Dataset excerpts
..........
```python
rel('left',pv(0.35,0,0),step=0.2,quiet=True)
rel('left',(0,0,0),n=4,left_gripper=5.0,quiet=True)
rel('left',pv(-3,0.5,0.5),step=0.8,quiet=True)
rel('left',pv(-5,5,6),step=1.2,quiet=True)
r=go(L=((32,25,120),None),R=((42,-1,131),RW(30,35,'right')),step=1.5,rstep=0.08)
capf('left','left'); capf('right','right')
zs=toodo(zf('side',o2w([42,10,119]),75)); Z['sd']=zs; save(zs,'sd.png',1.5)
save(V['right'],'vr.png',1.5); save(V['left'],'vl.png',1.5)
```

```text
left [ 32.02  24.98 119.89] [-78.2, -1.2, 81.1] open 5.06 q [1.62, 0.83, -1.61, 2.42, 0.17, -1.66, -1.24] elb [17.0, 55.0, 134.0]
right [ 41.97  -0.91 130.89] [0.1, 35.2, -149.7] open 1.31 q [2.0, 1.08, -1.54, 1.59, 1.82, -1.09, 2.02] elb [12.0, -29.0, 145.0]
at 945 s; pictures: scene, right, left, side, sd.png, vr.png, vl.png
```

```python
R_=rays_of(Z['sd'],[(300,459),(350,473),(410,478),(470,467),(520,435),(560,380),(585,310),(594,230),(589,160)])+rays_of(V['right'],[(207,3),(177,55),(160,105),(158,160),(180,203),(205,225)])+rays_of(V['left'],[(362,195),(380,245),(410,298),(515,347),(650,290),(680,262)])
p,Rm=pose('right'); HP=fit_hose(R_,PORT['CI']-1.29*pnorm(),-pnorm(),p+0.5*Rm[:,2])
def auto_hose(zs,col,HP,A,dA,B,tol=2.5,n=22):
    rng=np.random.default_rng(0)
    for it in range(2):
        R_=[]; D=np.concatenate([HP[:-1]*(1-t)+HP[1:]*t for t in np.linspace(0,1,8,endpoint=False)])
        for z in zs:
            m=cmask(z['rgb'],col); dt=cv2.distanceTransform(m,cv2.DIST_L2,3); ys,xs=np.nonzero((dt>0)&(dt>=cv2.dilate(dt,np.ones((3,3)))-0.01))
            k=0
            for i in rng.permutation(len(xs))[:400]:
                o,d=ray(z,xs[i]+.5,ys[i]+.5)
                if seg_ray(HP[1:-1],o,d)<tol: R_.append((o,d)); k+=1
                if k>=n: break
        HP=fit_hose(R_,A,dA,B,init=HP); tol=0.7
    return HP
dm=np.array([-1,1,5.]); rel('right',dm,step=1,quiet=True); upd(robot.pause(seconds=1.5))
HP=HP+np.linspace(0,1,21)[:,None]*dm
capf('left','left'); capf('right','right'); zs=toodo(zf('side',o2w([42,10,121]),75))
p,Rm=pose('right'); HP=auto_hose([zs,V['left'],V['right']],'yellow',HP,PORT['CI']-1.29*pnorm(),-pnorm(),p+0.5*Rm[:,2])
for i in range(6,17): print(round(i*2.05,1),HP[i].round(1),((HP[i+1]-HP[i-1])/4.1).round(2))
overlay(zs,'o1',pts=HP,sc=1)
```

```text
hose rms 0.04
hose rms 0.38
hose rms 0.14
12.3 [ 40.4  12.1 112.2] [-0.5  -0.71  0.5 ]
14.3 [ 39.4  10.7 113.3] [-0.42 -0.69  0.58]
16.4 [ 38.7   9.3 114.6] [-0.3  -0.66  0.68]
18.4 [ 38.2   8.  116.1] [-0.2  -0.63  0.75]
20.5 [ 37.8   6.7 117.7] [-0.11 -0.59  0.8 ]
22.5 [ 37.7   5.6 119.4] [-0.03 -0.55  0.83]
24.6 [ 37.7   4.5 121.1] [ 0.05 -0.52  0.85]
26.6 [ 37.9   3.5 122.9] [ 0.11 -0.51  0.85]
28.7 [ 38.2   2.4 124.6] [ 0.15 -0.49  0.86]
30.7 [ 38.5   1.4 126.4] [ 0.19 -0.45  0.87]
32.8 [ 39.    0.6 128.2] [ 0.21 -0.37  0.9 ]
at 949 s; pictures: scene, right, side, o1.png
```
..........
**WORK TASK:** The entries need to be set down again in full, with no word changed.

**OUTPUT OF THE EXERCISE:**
```python
rel('left',pv(0.35,0,0),step=0.2,quiet=True)
rel('left',(0,0,0),n=4,left_gripper=5.0,quiet=True)
rel('left',pv(-3,0.5,0.5),step=0.8,quiet=True)
rel('left',pv(-5,5,6),step=1.2,quiet=True)
r=go(L=((32,25,120),None),R=((42,-1,131),RW(30,35,'right')),step=1.5,rstep=0.08)
capf('left','left'); capf('right','right')
zs=toodo(zf('side',o2w([42,10,119]),75)); Z['sd']=zs; save(zs,'sd.png',1.5)
save(V['right'],'vr.png',1.5); save(V['left'],'vl.png',1.5)
```

```text
left [ 32.02  24.98 119.89] [-78.2, -1.2, 81.1] open 5.06 q [1.62, 0.83, -1.61, 2.42, 0.17, -1.66, -1.24] elb [17.0, 55.0, 134.0]
right [ 41.97  -0.91 130.89] [0.1, 35.2, -149.7] open 1.31 q [2.0, 1.08, -1.54, 1.59, 1.82, -1.09, 2.02] elb [12.0, -29.0, 145.0]
at 945 s; pictures: scene, right, left, side, sd.png, vr.png, vl.png
```

```python
R_=rays_of(Z['sd'],[(300,459),(350,473),(410,478),(470,467),(520,435),(560,380),(585,310),(594,230),(589,160)])+rays_of(V['right'],[(207,3),(177,55),(160,105),(158,160),(180,203),(205,225)])+rays_of(V['left'],[(362,195),(380,245),(410,298),(515,347),(650,290),(680,262)])
p,Rm=pose('right'); HP=fit_hose(R_,PORT['CI']-1.29*pnorm(),-pnorm(),p+0.5*Rm[:,2])
def auto_hose(zs,col,HP,A,dA,B,tol=2.5,n=22):
    rng=np.random.default_rng(0)
    for it in range(2):
        R_=[]; D=np.concatenate([HP[:-1]*(1-t)+HP[1:]*t for t in np.linspace(0,1,8,endpoint=False)])
        for z in zs:
            m=cmask(z['rgb'],col); dt=cv2.distanceTransform(m,cv2.DIST_L2,3); ys,xs=np.nonzero((dt>0)&(dt>=cv2.dilate(dt,np.ones((3,3)))-0.01))
            k=0
            for i in rng.permutation(len(xs))[:400]:
                o,d=ray(z,xs[i]+.5,ys[i]+.5)
                if seg_ray(HP[1:-1],o,d)<tol: R_.append((o,d)); k+=1
                if k>=n: break
        HP=fit_hose(R_,A,dA,B,init=HP); tol=0.7
    return HP
dm=np.array([-1,1,5.]); rel('right',dm,step=1,quiet=True); upd(robot.pause(seconds=1.5))
HP=HP+np.linspace(0,1,21)[:,None]*dm
capf('left','left'); capf('right','right'); zs=toodo(zf('side',o2w([42,10,121]),75))
p,Rm=pose('right'); HP=auto_hose([zs,V['left'],V['right']],'yellow',HP,PORT['CI']-1.29*pnorm(),-pnorm(),p+0.5*Rm[:,2])
for i in range(6,17): print(round(i*2.05,1),HP[i].round(1),((HP[i+1]-HP[i-1])/4.1).round(2))
overlay(zs,'o1',pts=HP,sc=1)
```

```text
hose rms 0.04
hose rms 0.38
hose rms 0.14
12.3 [ 40.4  12.1 112.2] [-0.5  -0.71  0.5 ]
14.3 [ 39.4  10.7 113.3] [-0.42 -0.69  0.58]
16.4 [ 38.7   9.3 114.6] [-0.3  -0.66  0.68]
18.4 [ 38.2   8.  116.1] [-0.2  -0.63  0.75]
20.5 [ 37.8   6.7 117.7] [-0.11 -0.59  0.8 ]
22.5 [ 37.7   5.6 119.4] [-0.03 -0.55  0.83]
24.6 [ 37.7   4.5 121.1] [ 0.05 -0.52  0.85]
26.6 [ 37.9   3.5 122.9] [ 0.11 -0.51  0.85]
28.7 [ 38.2   2.4 124.6] [ 0.15 -0.49  0.86]
30.7 [ 38.5   1.4 126.4] [ 0.19 -0.45  0.87]
32.8 [ 39.    0.6 128.2] [ 0.21 -0.37  0.9 ]
at 949 s; pictures: scene, right, side, o1.png
```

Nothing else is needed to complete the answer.